On to the networking-side of things, your concerns have been heard. NetApp will soon begin offering their H-Series switch, the Mellanox SN2010 to help complete your HCI build-outs. This switch is a paltry 1RU, half-width consisting of 18 SFP+/28 ports with optional cable and transceiver bundles. Support for this switch will be NetApp-direct, so no worries around cross-vendor finger pointing.

Keeping in the network mindset, NetApp is making things simpler by reducing the required network port count and associated infrastructure by 40%. HCI compute nodes now only require two SFP28 connections, down from four, vSphere distributed switch is a requirement.

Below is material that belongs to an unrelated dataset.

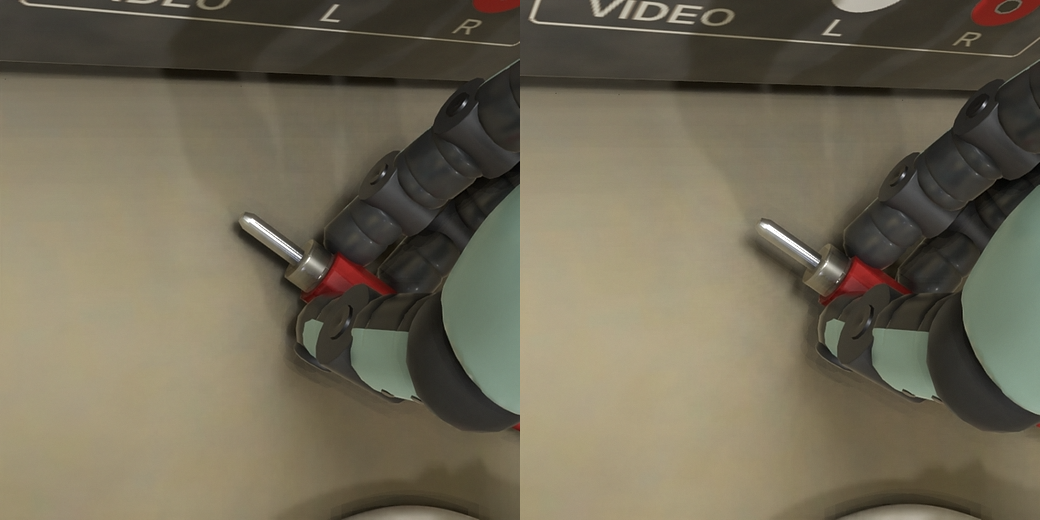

Tied closely to NetApp’s HCI offering is their Solidfire storage whose latest release, version 11, provides some great new features. Version 11 brings to the table the ability to SnapMirror to ONTAP Cloud, IPv6 management network, 16TB maximum volume size and protection domains. This last feature helps protect your HCI deployments against chassis failure by automatically detecting HCI chassis and node configuration. Solidfire’s double-helix data layout ensures that secondary blocks span domains.

All the above should allow you to build a truly Next Generation Data Centre for your employer or your customers.